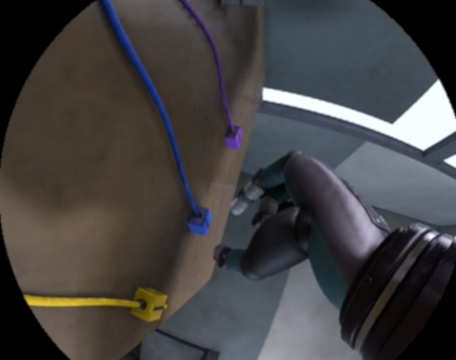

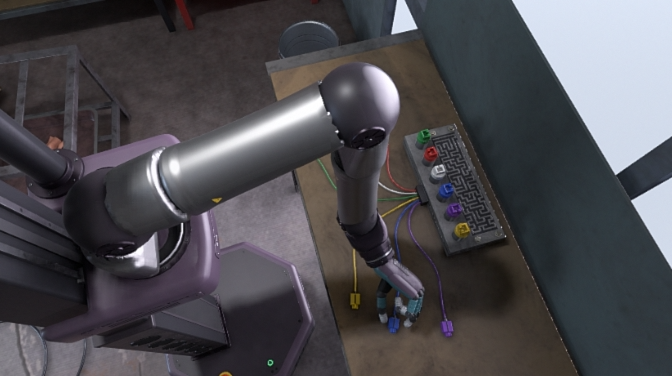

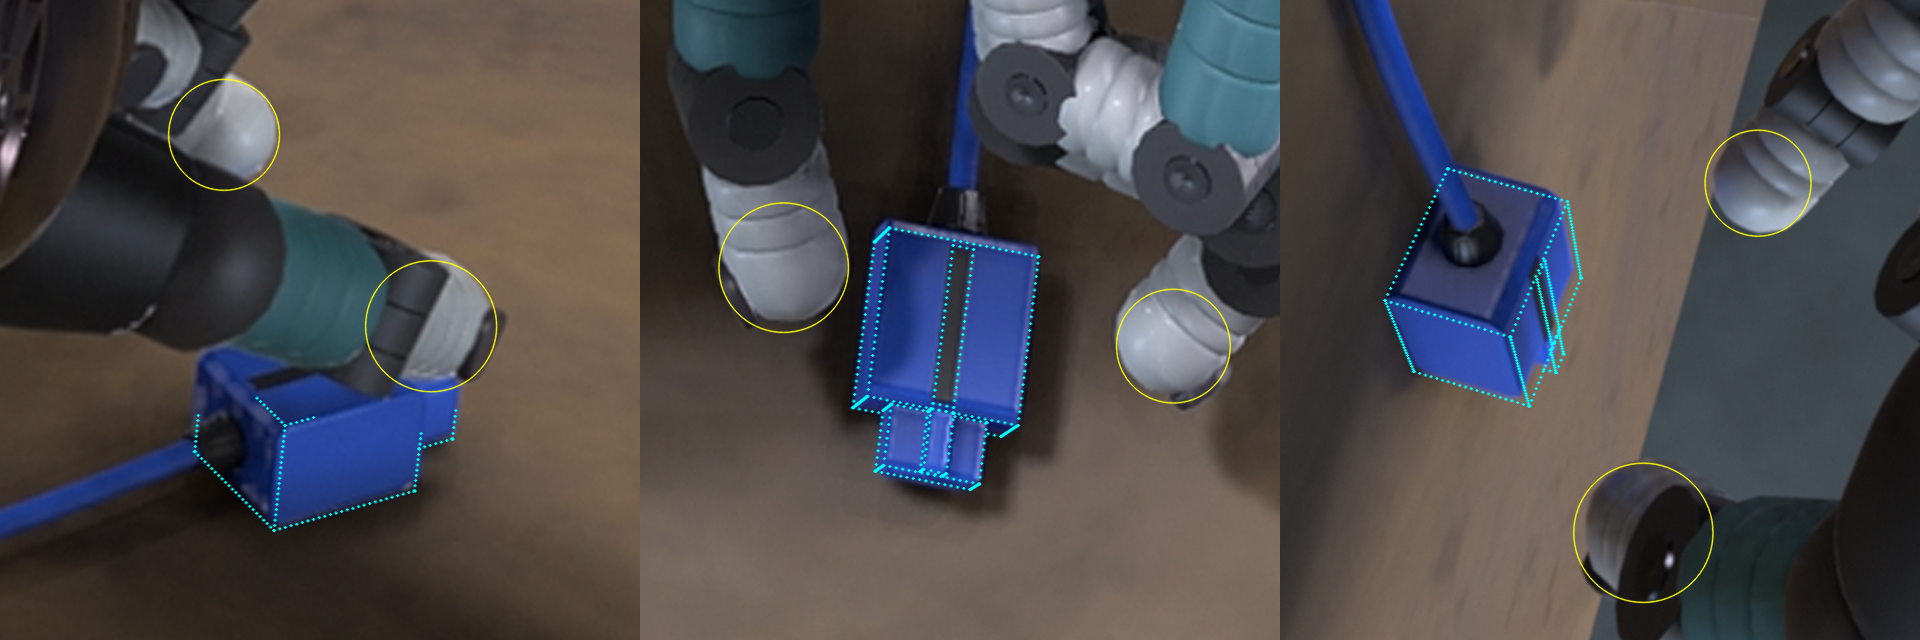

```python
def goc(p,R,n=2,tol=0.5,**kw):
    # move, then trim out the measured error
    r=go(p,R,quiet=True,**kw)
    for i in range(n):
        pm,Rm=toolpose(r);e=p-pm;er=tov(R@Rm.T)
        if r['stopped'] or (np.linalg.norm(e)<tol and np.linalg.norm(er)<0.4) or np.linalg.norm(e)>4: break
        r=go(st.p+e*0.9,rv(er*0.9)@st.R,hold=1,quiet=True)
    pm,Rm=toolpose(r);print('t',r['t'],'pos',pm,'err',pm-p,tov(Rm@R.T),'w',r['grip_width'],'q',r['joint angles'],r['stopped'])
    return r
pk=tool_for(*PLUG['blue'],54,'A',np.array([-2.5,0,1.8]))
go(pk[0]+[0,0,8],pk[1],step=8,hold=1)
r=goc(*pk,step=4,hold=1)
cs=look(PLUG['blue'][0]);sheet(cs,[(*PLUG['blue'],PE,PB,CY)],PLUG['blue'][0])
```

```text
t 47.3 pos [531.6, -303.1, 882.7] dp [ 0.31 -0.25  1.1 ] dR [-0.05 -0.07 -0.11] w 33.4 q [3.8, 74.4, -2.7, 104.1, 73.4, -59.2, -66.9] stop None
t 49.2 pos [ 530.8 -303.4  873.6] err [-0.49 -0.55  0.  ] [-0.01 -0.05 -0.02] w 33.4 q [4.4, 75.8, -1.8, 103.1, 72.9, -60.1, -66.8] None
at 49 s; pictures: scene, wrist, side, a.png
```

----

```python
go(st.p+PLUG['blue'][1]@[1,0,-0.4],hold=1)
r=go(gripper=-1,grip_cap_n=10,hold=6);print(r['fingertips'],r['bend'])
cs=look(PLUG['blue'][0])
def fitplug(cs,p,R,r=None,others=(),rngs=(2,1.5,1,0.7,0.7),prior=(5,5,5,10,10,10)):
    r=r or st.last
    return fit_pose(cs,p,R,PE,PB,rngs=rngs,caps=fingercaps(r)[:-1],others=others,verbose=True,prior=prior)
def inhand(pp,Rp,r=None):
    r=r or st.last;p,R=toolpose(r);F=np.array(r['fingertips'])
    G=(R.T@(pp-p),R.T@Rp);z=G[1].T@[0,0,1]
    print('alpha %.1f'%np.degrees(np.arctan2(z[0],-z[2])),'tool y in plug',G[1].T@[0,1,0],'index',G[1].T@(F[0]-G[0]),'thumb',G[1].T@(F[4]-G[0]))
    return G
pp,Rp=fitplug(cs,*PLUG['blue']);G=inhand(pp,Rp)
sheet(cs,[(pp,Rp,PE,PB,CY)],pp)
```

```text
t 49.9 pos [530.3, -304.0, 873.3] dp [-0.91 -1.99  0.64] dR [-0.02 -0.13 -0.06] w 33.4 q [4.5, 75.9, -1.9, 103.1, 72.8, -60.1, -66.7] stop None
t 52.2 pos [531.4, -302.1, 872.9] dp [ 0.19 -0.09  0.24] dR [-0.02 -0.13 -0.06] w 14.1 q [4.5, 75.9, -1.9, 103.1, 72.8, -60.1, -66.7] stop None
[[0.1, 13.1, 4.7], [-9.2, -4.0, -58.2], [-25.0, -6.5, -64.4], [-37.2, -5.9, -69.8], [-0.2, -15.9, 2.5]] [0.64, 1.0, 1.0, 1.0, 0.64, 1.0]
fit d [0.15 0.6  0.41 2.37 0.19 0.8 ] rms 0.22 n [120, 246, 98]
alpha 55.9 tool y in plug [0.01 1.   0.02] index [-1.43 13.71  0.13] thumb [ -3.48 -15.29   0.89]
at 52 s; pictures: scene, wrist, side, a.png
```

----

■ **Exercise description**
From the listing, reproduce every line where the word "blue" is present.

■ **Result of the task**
pk=tool_for(*PLUG['blue'],54,'A',np.array([-2.5,0,1.8]))
cs=look(PLUG['blue'][0]);sheet(cs,[(*PLUG['blue'],PE,PB,CY)],PLUG['blue'][0])
go(st.p+PLUG['blue'][1]@[1,0,-0.4],hold=1)
cs=look(PLUG['blue'][0])
pp,Rp=fitplug(cs,*PLUG['blue']);G=inhand(pp,Rp)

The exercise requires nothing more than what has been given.